Example

Introduction#

The example can be found at https://github.com/ewolff/microservice-atom.

The example for Atom is analogous to the example in the Kafka chapter and is based on the example for events from chapter 6.

• The ordering system creates orders.
• Based on the data in the order, the invoicing microservice creates invoices.
• The shipping microservice creates deliveries.

The data models and database schemas are identical to the Kafka example. Only the communication is now done via Atom.

The drawing above shows how the example is structured:

• The Apache httpd distributes calls to the microservices.

  • For this purpose, the Apache httpd uses Docker Compose service links.
  • Docker compose offers simple load balancing. The Apache httpd uses the load balancing of Docker compose to forward external calls to one of the microservice instances.

• The order microservice offers an Atom feed from which the invoicing and shipping microservice can read the information about new orders.

• All microservices use the same Postgres database.

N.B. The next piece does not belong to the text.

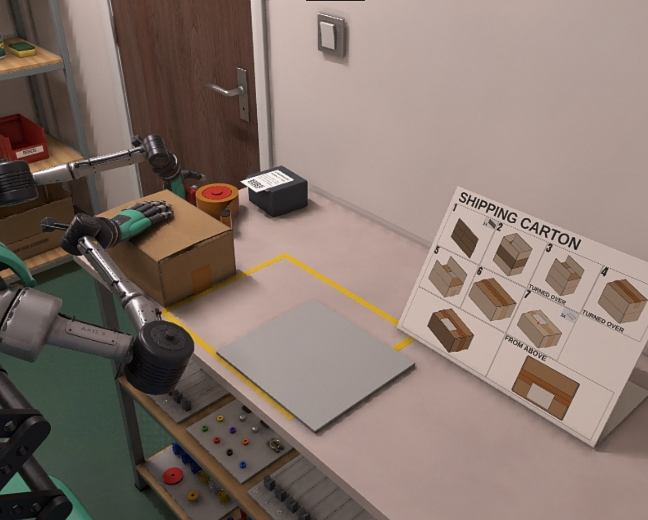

  • Within the database, each microservice has its own separate database schema. Thus, the microservices are completely independent regarding the database schema.
  • At the same time, one database instance is enough to run all microservices.

Running the example#

To start the environment, press run.

The Apache httpd load balancer will be available at port 8080, at the link generated below such as: https://x6jr4kg.educative.run/. From there you can use the other microservices to add new orders that will eventually also appear in the invoicing and shipping microservice.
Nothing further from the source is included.